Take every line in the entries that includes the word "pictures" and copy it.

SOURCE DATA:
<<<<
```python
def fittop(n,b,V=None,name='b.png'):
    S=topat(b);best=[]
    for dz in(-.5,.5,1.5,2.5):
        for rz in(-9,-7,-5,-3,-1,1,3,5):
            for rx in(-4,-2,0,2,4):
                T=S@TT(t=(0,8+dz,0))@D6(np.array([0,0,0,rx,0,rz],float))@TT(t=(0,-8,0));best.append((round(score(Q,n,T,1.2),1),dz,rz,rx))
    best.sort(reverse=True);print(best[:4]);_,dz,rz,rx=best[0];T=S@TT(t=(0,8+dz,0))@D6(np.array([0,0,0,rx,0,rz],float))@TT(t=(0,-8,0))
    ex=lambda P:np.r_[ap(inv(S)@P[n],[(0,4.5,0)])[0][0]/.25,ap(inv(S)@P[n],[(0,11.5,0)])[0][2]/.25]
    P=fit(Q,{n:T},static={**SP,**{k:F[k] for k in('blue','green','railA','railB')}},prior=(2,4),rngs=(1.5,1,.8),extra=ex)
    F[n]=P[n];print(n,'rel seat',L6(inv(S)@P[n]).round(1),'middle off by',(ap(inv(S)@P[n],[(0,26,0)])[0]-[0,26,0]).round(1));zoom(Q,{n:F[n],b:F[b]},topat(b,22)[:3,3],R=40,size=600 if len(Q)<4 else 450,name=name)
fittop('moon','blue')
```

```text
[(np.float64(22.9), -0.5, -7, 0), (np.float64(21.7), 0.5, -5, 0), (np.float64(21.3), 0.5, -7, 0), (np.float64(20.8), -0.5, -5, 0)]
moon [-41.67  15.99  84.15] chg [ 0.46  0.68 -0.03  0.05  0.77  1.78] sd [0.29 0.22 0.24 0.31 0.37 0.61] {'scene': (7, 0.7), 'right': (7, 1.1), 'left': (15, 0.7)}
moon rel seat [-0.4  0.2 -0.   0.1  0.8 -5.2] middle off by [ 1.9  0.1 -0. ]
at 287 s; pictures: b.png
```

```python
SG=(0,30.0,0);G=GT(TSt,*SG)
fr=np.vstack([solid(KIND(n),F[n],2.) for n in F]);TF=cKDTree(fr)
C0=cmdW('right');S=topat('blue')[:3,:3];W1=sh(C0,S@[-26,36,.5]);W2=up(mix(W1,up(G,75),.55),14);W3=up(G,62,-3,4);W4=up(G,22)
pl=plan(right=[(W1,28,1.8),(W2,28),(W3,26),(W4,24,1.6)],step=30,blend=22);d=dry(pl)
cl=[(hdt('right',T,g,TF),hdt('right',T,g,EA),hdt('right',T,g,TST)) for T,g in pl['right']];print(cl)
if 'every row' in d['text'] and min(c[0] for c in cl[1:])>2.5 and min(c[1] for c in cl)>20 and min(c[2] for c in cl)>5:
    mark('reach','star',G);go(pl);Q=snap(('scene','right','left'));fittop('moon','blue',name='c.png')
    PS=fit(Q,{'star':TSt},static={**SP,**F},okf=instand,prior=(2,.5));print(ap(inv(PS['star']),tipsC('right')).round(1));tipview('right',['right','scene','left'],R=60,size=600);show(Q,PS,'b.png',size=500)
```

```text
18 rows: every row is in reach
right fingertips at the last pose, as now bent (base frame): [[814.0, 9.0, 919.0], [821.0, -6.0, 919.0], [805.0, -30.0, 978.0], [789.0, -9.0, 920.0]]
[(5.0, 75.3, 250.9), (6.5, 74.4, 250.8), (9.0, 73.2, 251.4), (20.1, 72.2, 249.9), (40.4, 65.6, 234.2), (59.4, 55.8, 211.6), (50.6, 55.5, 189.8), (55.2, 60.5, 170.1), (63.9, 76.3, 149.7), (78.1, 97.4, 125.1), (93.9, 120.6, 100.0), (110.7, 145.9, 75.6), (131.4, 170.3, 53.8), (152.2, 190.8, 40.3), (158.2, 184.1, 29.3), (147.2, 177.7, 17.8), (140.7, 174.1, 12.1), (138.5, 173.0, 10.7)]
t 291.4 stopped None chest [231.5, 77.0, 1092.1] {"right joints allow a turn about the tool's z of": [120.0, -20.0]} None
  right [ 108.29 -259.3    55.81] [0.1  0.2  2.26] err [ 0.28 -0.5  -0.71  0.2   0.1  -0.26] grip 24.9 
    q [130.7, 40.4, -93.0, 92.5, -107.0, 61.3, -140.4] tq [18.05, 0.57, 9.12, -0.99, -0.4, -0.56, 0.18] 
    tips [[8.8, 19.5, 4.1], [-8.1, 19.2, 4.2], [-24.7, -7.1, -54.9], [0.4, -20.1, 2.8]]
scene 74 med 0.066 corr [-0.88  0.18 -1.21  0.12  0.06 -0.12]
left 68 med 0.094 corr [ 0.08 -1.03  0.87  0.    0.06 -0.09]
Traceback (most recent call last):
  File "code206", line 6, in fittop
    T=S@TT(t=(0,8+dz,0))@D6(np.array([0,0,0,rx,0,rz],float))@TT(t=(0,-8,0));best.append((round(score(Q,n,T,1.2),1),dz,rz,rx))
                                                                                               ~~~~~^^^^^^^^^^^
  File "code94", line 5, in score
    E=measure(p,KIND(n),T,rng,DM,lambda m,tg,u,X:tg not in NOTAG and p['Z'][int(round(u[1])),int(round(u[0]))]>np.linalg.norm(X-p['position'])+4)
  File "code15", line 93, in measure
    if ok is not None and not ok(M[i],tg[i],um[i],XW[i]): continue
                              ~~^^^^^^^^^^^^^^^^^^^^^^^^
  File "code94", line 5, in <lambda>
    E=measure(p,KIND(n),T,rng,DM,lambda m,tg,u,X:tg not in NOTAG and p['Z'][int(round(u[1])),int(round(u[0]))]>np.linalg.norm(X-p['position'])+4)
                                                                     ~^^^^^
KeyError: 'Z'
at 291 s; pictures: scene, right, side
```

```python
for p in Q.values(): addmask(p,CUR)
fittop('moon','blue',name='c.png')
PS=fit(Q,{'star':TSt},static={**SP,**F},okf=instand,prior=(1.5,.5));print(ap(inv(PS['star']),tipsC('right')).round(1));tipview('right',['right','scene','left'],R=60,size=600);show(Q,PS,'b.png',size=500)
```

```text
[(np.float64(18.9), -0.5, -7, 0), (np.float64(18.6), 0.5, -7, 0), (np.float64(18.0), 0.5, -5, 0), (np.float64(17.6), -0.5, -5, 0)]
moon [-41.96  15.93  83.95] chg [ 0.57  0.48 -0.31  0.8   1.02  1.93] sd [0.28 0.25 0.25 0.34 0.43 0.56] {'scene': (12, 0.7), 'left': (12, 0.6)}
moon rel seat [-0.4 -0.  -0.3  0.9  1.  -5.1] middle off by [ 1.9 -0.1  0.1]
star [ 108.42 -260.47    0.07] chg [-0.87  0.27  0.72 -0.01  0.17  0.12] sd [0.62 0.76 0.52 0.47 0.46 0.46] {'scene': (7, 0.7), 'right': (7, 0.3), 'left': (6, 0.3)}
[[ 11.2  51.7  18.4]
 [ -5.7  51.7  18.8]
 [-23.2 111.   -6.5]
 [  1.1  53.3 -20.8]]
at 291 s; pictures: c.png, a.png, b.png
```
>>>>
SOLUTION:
at 287 s; pictures: b.png
at 291 s; pictures: scene, right, side
at 291 s; pictures: c.png, a.png, b.png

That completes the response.